Grace Han named Landsman Career Development Chair in the Sciences

Grace Han, Assistant Professor of Chemistry, has been appointed the Landsman Career Development Chair in the Sciences. Lisa Lynch, Provost and Dorothy Hodgson, Dean of Arts and Sciences, noted that Han’s work as a “scholar, a teacher, and an advisor, makes [her] highly deserving of the Landsman Chair.”

Grace directs the Han Group at Brandeis. This lab, whose scientific inquiry focuses on light-matter interaction in various material systems that range from photo-switching molecules to inorganic 2D crystals.  Her team seeks to develop optically-controlled molecular switches for energy conversation and storage and optoelectronic applications.

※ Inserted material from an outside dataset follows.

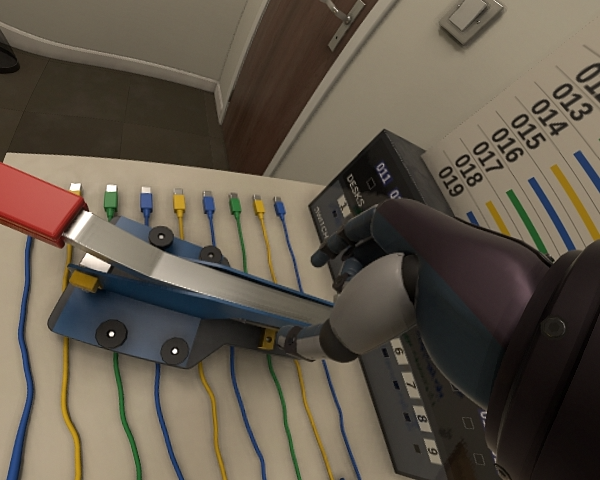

Grace’s research has resulted in a project, “Optically-Controlled Functional Heat Storage Materials,” which was featured in Chemical and Engineering News upon being granted Brandeis SPROUT Awards in 2019 and again in 2020.  In this work, the Han Group developed materials that recycle waste heat from a running engine and warm up frozen oil upon triggering to facilitate car startups in northern climes.  The Han Group is currently developing the initial prototype for the device containing the functional energy material.

At Brandeis, Grace teaches “Inorganic Chemistry,” “Polymer and Inorganic Materials Chemistry,” and “Chemistry Colloquium.”  She is co-chair of the Graduate Student Admissions Committee and of the Departmental Colloquium Committee and is also a member of the Graduate Studies Committee. Grace has most recently co-authored articles for the Journal of the American Chemical Society, Chemistry of Materials, and ACS Nano.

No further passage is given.